I think some people gets confused about the difference between Dolby Digital and dolby TrueHD.
Both formats can be in any channels, such as mono or 1 channel, stereo or 2 channels, and multi-channels such as 5.1, 6.1, and 7.1.
The major different between Dolby Digital and Dolby TrueHD is that one is a "lossy" compression while the other is "lossless" compression format which can be decode into 100% "uncompressed" quality.
Think of it like mp3 and pcm. MP3 is a "lossy" compression format, while PCM is "uncompressed" format.
Another difference is the spec between the two. Dolby Digital supports only 20 bits sound quality at 48 kHz as its highest, and the compression quality was 15:1 for most Dolby Digital 5.1. Meaning, 15 times the original size of the audio data has been thrown away to save space and cannot be recover since the data been remove are too high to recover and its a "lossy" codec.

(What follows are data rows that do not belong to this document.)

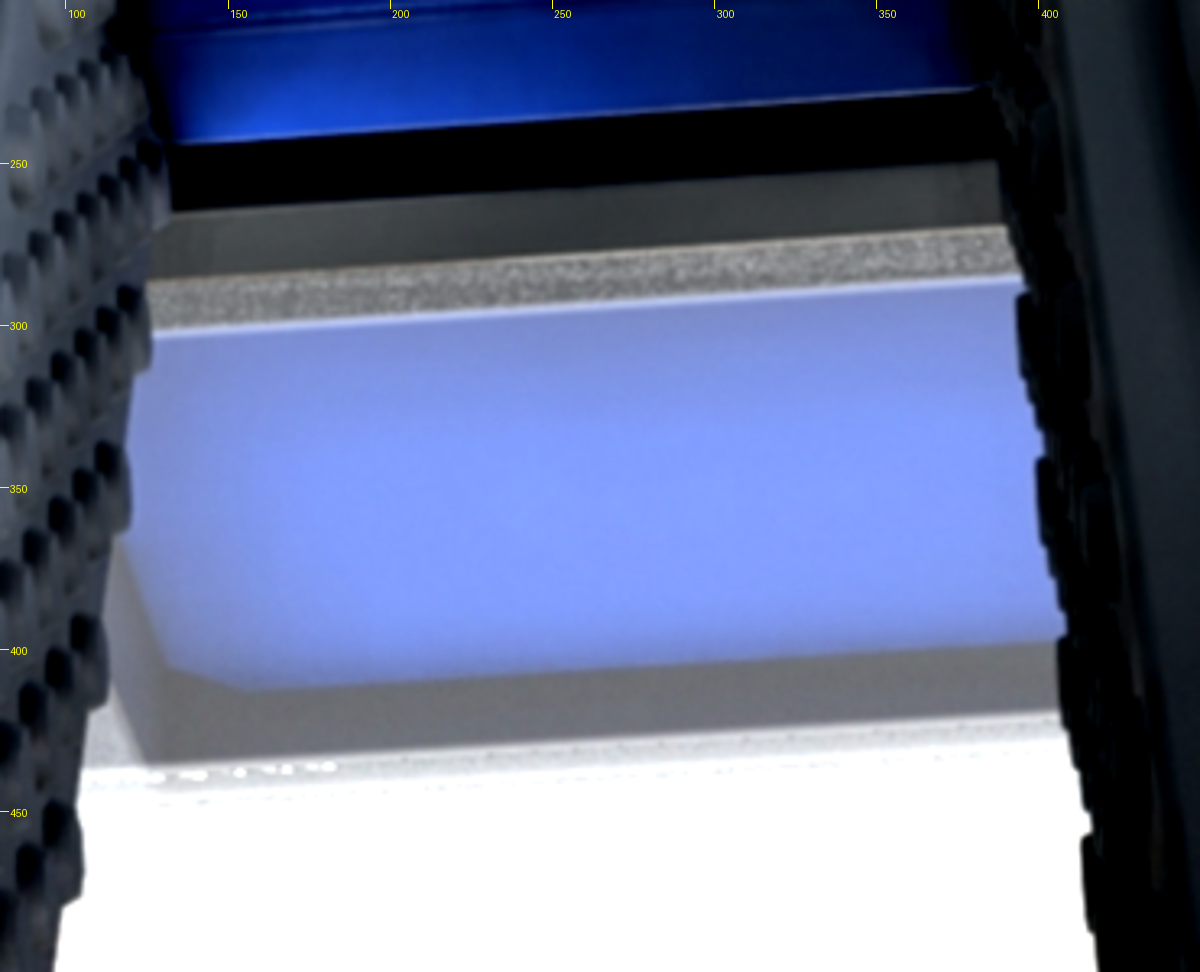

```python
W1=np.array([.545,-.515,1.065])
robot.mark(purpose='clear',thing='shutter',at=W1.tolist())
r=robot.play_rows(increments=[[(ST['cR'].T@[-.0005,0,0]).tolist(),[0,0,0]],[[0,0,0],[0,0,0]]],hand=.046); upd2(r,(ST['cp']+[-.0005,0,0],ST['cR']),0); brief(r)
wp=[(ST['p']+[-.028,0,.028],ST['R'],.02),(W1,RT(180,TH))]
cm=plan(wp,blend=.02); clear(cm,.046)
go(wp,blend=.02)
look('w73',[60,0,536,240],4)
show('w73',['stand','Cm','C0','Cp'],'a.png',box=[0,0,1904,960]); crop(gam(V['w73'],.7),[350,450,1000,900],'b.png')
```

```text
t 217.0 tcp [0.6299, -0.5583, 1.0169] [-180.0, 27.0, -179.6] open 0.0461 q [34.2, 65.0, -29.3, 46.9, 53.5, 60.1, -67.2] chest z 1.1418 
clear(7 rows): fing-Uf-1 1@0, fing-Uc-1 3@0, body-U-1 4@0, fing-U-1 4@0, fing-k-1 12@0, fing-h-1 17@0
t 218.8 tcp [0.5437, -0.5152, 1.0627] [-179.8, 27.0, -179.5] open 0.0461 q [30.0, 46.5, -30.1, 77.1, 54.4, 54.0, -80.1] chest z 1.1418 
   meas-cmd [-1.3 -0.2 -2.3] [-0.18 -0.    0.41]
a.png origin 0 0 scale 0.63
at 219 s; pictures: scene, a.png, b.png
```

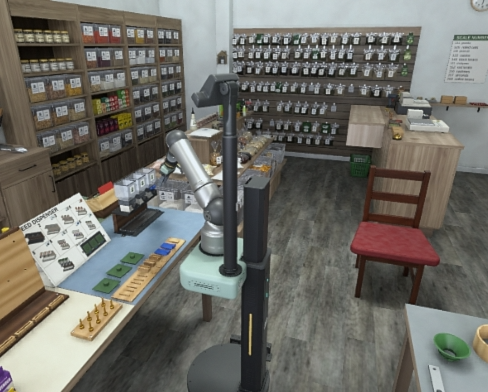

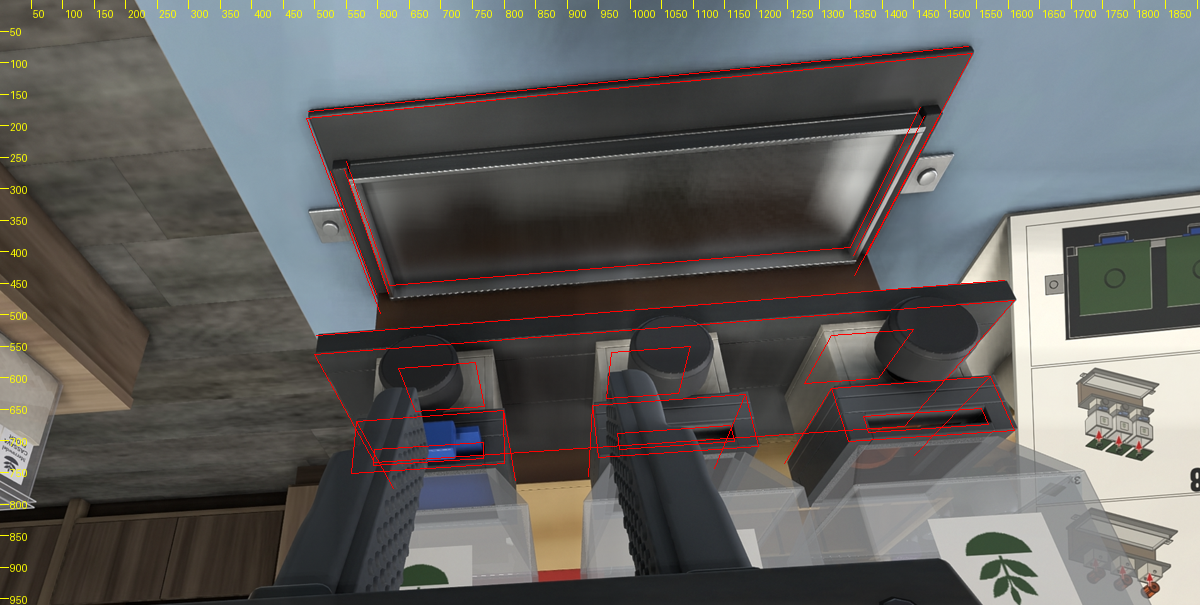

Thanks to it much higher storage capacity that both Blu-Ray and HD-DVD offer, Dolby True-HD by the book can supports up to 192 kHz while I think 96 kHz are overkill, and at 24 bits depth at its maximum and up to 7.1 channels. the compression ratio was about 2:1 lossless compression.
That\'s why i am raving about this two lossless codecs Dolby True-HD and DTS-HDMA.
Even most Blu Ray movies that came out recently are recorded with PCM 5.1 since PCM is uncompressed. The reason why they choose PCM for first generation movies is because no A/V receivers have lossless audio codecs yet and the space on Blu Ray movies are sufficient enough for it...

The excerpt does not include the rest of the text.